Hohe Oberflächen-Reinheitsgrade lassen sich auch durch Strahlreinigung erzielen. Diese mechanischen Verfahren kommen häufig zum Einsatz, wenn neben Sauberkeit weitere Eigenschaften wie beispielsweise Gratfreiheit, Glätten, Aufrauen oder Mattieren gefragt sind. Zu den Strahlverfahren zählen zum Beispiel Druckluftstrahlen, Schleuderradstrahlen, Wasserstrahlen, CO2-Schnee- und Pelletstrahlen sowie Laserstrahlen.

Die CO2-Schneestrahlreinigung verwendet flüssiges Kohlendioxid als Strahlmittel oder einen Trockeneisblock der abgeschabt wird. Durch die Kombination mechanischer, thermischer und chemischer Eigenschaften entfernt der CO2-Schnee beim Auftreffen auf die Oberfläche feste und filmische Verunreinigungen trocken, rückstands- und chemikalienfrei von nahezu allen Materialien. Definierte Funktionsbereiche von Bauteilen wie beispielsweise Dicht- und Klebeflächen lassen sich mit diesem Verfahren gezielt behandeln, ohne dass das komplette Bauteil gereinigt werden muss. Es kann einfach automatisiert werden und die Anwendungsbereiche werden durch die Entwicklung neuer Werkzeuge kontinuierlich erweitert.

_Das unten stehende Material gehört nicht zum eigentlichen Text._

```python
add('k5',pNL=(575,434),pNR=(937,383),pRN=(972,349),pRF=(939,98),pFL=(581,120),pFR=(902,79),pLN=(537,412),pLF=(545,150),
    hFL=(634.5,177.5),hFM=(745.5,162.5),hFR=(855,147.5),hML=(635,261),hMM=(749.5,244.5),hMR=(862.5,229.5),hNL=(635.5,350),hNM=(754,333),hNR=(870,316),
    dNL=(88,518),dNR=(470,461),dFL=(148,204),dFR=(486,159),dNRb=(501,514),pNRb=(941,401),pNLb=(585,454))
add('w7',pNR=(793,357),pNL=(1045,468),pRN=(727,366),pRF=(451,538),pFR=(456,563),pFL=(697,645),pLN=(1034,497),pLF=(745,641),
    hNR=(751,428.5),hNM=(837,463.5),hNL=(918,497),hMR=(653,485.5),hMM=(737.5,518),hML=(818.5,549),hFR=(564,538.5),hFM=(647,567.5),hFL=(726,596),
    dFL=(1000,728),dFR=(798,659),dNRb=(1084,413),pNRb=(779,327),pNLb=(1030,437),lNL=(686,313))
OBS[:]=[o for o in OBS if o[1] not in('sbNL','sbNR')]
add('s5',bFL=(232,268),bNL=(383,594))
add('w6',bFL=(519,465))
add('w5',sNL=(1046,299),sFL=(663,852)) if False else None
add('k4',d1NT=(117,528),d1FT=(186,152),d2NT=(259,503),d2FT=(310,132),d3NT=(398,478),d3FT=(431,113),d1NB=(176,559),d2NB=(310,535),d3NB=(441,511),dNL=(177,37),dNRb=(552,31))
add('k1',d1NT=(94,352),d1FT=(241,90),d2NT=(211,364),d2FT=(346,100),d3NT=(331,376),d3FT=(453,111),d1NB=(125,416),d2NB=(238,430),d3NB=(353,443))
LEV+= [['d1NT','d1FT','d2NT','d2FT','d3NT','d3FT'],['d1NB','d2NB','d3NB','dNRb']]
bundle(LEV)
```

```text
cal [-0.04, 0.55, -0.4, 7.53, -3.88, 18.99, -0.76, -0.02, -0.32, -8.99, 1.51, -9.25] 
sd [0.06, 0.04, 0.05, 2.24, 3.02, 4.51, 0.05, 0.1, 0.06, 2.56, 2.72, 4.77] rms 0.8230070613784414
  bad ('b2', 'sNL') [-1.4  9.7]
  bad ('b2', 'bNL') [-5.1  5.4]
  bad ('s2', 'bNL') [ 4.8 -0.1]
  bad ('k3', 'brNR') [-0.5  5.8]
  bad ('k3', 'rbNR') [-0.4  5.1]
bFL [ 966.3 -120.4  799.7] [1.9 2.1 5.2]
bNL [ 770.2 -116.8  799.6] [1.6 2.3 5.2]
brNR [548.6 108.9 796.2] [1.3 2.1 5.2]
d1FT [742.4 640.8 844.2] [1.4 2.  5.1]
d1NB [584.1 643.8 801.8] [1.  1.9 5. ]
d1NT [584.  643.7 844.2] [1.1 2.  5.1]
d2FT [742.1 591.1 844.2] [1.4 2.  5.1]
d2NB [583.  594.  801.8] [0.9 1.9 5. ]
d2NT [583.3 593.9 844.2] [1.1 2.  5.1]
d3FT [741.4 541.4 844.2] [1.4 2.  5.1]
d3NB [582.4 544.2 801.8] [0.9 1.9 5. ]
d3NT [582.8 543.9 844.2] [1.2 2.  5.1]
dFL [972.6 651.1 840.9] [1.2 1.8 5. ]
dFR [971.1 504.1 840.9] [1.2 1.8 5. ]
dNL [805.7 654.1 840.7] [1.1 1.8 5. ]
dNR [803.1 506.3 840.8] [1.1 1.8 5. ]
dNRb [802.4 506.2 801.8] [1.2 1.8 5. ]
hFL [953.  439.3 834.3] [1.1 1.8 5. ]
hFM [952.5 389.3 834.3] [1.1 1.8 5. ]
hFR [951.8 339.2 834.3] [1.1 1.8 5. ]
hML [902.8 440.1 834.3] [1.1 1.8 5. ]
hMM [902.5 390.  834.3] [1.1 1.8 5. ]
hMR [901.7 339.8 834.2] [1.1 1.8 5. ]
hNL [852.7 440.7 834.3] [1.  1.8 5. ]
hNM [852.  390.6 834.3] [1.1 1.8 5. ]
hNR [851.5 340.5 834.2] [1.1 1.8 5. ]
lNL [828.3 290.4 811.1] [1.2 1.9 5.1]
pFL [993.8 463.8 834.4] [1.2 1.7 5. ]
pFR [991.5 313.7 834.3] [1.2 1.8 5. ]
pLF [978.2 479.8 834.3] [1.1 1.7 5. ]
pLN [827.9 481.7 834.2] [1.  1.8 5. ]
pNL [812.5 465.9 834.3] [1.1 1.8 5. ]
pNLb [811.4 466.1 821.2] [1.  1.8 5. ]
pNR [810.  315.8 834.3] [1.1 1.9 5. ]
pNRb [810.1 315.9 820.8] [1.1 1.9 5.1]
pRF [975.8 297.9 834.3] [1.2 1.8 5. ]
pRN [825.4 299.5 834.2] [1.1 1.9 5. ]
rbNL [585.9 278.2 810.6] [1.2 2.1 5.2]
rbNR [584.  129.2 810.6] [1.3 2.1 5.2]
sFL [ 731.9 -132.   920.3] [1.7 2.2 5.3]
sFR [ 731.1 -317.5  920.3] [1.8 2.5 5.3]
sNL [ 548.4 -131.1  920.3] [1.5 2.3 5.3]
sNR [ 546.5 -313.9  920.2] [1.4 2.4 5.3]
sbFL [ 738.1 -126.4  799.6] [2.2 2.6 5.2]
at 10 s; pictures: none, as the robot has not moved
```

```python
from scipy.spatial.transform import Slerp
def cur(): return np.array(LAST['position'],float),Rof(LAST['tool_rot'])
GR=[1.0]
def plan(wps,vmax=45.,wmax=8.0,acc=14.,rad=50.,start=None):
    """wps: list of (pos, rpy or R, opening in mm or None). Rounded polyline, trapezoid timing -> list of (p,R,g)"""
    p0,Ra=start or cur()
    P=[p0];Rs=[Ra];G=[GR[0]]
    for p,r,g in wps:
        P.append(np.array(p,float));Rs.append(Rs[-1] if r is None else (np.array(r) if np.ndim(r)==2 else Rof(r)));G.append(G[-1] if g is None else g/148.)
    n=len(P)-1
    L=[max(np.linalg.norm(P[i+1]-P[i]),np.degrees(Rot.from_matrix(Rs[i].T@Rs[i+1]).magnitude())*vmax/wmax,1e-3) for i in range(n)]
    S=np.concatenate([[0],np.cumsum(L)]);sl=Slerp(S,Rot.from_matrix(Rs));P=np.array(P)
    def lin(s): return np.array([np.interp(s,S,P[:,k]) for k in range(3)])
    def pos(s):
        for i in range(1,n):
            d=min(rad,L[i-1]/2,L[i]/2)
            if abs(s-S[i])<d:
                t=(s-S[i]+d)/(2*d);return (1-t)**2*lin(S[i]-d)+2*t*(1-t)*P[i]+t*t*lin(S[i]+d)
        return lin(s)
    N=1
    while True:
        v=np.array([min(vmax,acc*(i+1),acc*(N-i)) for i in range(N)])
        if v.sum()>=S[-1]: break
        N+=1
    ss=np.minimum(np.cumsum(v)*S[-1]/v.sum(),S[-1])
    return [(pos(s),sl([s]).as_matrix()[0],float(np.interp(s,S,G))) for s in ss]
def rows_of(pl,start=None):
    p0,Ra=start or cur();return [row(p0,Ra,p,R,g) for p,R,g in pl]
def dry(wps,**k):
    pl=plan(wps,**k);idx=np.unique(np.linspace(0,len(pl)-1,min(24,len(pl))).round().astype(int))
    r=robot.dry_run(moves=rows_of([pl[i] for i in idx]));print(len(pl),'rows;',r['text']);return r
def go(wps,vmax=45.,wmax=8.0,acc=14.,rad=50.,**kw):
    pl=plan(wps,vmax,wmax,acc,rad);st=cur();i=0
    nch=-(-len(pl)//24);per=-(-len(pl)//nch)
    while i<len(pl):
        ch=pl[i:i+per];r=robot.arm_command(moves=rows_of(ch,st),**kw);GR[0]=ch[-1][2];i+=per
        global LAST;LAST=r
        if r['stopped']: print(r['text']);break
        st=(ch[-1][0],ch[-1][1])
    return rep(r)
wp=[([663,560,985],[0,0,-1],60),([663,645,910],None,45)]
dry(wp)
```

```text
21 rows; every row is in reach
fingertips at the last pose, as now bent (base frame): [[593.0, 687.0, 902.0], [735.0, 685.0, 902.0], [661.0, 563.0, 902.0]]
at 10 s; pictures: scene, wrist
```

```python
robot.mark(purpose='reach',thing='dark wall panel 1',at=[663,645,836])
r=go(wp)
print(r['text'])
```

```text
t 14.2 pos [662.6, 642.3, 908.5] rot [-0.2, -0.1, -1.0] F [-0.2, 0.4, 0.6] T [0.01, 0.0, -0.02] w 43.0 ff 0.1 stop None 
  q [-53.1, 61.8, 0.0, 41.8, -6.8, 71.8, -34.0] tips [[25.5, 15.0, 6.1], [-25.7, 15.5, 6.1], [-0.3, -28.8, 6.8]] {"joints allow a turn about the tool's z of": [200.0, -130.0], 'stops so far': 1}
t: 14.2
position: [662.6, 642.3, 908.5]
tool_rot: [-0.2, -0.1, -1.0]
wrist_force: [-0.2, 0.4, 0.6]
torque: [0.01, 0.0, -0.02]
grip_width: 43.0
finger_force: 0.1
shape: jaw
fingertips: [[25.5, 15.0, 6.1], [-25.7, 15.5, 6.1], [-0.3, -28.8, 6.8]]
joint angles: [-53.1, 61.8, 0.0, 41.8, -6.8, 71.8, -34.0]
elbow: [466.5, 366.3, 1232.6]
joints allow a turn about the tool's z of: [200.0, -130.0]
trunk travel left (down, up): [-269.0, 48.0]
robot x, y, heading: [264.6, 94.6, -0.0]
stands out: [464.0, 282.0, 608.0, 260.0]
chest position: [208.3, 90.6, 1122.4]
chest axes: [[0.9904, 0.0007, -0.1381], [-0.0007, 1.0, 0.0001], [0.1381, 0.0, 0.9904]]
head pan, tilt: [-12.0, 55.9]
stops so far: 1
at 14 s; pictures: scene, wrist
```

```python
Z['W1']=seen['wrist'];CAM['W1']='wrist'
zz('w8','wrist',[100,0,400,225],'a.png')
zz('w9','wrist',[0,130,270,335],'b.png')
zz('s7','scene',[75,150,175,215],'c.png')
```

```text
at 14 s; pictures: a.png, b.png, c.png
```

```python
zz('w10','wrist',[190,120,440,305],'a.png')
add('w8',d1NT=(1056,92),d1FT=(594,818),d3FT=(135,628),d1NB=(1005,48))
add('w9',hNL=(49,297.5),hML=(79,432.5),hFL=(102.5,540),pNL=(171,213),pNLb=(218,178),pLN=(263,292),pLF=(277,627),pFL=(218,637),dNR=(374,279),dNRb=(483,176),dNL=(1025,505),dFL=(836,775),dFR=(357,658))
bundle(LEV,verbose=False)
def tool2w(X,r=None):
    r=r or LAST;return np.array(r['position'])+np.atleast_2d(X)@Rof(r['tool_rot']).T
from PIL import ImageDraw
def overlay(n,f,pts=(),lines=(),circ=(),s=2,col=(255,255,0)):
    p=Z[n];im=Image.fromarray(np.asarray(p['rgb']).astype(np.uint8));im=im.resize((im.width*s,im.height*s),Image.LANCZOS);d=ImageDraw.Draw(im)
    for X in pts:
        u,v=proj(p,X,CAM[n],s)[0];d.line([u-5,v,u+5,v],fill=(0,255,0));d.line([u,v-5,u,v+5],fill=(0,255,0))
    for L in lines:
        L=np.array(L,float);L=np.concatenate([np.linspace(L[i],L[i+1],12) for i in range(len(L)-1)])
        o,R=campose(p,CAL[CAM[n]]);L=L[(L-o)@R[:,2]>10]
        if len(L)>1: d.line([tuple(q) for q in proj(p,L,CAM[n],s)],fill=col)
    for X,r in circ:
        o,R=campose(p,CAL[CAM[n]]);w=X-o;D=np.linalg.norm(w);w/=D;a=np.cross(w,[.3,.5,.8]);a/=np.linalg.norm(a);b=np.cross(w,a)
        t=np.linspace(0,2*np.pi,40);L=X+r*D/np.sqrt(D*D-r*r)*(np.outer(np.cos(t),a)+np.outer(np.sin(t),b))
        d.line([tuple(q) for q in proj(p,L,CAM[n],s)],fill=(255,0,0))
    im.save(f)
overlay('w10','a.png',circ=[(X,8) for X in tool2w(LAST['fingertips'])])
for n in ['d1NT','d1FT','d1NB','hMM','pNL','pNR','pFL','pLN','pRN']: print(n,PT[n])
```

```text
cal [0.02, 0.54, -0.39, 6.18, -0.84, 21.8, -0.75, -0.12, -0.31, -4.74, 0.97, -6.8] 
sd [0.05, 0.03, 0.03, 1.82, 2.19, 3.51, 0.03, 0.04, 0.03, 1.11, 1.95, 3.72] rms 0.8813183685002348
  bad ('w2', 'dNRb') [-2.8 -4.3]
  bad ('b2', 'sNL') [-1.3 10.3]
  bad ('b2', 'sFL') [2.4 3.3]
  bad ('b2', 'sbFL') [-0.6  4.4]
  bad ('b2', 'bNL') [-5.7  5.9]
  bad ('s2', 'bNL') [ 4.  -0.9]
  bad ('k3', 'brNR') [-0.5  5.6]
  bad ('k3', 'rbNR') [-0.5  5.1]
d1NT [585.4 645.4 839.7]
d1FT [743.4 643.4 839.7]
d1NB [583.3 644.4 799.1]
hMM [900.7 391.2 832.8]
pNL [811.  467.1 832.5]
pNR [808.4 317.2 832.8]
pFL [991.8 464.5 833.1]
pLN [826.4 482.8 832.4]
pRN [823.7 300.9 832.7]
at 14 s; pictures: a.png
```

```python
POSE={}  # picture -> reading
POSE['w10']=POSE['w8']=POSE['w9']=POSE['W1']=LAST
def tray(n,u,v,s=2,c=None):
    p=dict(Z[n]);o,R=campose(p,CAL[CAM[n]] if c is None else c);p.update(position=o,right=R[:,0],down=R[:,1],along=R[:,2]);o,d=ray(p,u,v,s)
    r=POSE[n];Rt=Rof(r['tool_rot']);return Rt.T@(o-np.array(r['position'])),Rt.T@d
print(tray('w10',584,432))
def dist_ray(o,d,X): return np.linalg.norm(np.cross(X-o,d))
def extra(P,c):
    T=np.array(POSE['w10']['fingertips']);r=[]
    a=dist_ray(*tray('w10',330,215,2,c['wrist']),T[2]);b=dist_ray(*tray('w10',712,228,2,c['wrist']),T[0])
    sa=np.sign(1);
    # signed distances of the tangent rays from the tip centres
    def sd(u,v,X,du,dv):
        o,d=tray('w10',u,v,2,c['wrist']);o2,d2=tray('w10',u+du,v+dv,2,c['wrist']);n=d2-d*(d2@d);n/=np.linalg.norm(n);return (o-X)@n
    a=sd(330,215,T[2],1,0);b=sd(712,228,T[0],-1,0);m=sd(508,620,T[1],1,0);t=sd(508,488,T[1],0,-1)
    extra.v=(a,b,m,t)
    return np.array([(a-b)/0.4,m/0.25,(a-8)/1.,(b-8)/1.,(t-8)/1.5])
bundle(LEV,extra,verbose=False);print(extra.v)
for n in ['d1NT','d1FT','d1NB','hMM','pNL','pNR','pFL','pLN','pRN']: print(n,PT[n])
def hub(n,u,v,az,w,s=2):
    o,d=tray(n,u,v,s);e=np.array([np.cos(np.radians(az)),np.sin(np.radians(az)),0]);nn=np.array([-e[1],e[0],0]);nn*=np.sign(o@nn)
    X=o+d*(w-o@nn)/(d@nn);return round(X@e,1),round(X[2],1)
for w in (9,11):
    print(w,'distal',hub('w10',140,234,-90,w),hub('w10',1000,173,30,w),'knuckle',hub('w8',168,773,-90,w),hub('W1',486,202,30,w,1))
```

Beim Trockeneisstrahlen kommen statt flüssigem Kohlendioxid etwa reiskorngroße Eis-Pellets aus Kohlendioxid als Strahlmittel zum Einsatz. Einsatzgebiet des Trockeneisstrahlens ist die Reinigung von Werkzeugen, Formen, Maschinen und Anlagen.

Die Laserstrahlreinigung nutzt einen leistungsstarken, fokussierten Laserstrahl als Reinigungsmedium. Er wird über die zu reinigende Oberfläche geführt, wobei die Lichtenergie des Laserstrahls direkt in thermische Energie umgewandelt wird und auf der Schmutzschicht schlagartig verdampft. Dabei entsteht eine Plasmaschockwelle, durch die auch nicht verdampfbare Partikel entfernt werden.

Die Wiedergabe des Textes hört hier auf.